Die verstörten Bewohner der Flüchtlingsunterkunft wurden auf die am ärgsten heimgesuchte Straße der Siedlung getrieben, um dort so zu tun, als beteiligten sie sich an den Aufräumarbeiten. Nachbarn besorgten ihnen wenigstens Arbeitskleidung und Gummistiefel, um sie nicht zusätzlicher Gefahr und Peinigung auszusetzen, während sie zugleich empört gegen die ungebetenen Voyeure vorgingen. Trotz Handgemenge und wütender Proteste bekamen diese jedoch ihr gewünschtes Filmmaterial, weil die Verantwortlichen der Stadt sie gewähren ließen. Denn das Kamerateam hatte sich Schwäbisch Gmünd nicht ohne Grund ausgesucht, gilt die seit 2009 von Oberbürgermeister Richard Arnold geführte 60.000-Einwohner-Stadt doch als eine der Vorzeigekommunen für Integrationsarbeit.
Der deutschlandweit bekannt gewordene „Gmünder Weg“ verfolgt das Ziel einer schnellen Einbindung von Zuwanderern in das Stadtleben durch die gezielte Heranführung an ehrenamtliche Tätigkeiten, individuell gestaltete Deutschkurse, eine dezentrale Unterbringung sowie verstärkte Anstrengungen zur raschen Vermittlung von Beschäftigung. Damit hat sich Arnold Renommee erworben.
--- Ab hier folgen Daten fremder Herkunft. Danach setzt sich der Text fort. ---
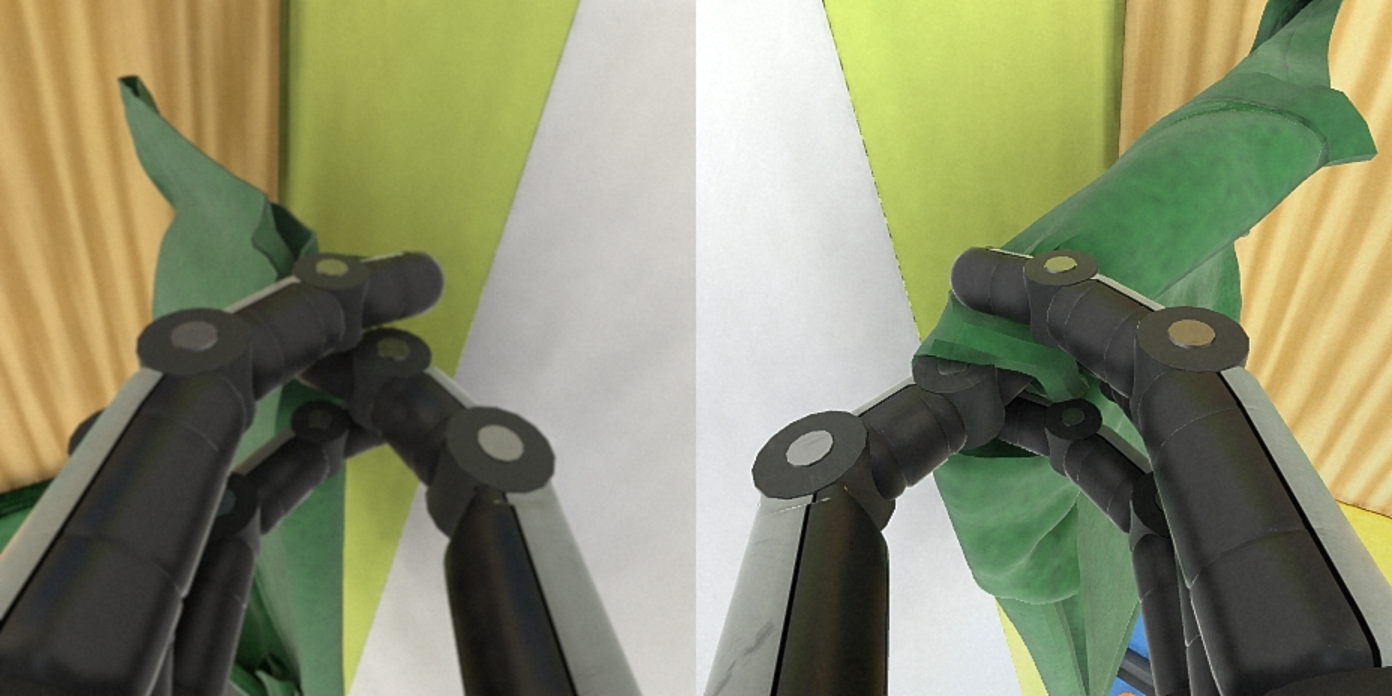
Der 57-Jährige gehört zu den wenigen verbliebenen Hoffnungsträgern der CDU, die Kanzlerin Merkel noch nicht weggebissen hat. Im Vorfeld der Landtagswahl war er gar zur Kandidatur für das Amt des Ministerpräsidenten gedrängt worden.
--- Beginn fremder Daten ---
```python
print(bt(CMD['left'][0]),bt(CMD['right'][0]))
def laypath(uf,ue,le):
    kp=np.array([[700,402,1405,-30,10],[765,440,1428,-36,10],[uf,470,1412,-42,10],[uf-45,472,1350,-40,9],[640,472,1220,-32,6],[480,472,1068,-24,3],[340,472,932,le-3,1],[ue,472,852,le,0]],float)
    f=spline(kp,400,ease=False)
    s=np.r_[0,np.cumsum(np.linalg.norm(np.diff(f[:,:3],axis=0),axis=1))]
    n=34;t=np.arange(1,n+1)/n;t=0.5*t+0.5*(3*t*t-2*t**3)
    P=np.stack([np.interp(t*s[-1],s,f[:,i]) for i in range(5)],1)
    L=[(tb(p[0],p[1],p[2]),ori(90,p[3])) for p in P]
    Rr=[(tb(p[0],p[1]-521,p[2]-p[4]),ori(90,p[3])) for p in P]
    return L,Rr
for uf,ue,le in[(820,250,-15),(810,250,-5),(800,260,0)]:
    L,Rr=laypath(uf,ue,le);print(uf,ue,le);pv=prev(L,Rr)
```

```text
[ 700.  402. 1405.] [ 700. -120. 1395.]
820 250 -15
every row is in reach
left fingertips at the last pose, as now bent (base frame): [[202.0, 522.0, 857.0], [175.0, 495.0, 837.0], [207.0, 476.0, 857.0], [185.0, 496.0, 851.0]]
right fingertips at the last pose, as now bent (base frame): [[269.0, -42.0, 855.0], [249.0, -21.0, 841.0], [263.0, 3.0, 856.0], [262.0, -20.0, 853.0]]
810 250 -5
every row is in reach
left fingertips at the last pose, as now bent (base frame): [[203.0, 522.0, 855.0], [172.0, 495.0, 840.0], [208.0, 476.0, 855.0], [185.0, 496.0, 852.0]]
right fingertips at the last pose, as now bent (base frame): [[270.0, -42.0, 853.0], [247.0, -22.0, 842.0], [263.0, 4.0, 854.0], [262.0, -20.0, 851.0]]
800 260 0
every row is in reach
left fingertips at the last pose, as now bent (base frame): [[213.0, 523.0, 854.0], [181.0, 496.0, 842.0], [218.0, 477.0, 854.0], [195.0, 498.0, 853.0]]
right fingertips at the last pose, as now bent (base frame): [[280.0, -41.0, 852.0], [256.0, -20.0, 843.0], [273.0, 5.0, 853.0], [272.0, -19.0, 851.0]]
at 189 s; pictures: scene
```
Es erscheint durchaus glaubwürdig, dass Arnold von der Posse ebenso überrumpelt worden ist wie alle anderen auch, doch muss er sich den Vorwurf gefallen lassen, dem absurden Ansinnen stattgegeben zu haben. Wer sich zum Helfer von Wahrheitsverfälschern macht, kann keinerlei mildernde Umstände für sich geltend machen. Auf Weisung der Filmenden musste nach den zu diesem Zeitpunkt bereits beendeten gröbsten Aufräumarbeiten ein Teil des zerstörten Mobiliars von den Asylbewerbern aus den Entsorgungscontainern in die leergepumpten Keller zurückgeschleppt werden, um es anschließend medienwirksam von dort wieder herauszutragen. Daneben mussten sie mit Schaufeln und Eimern im Schlamm für weitere Aufnahmen posieren. So sollte die politische Botschaft überbracht werden: „Seht her: Wir geben Euch etwas zurück!“
Oberbürgermeister Arnold rechtfertigte die Aktion in einem anschließenden Pressestatement damit, es habe der Wunsch bestanden, „speziell hier auch Flüchtlinge zu filmen, da diese bereits in den Tagen zuvor an anderer Stelle mit angepackt hatten“. Eine tatsächliche Beteiligung der Asylbewerber bei den vorherigen Aufräumarbeiten hatte jedoch keiner der Anwohner beobachtet.
Was bleibt, ist Wut. Die Fälschung von Schwäbisch Gmünd ist der vorläufige Höhepunkt einer Inszenierung, mit der sich Politik und Medien ihr Grab immer tiefer schaufeln.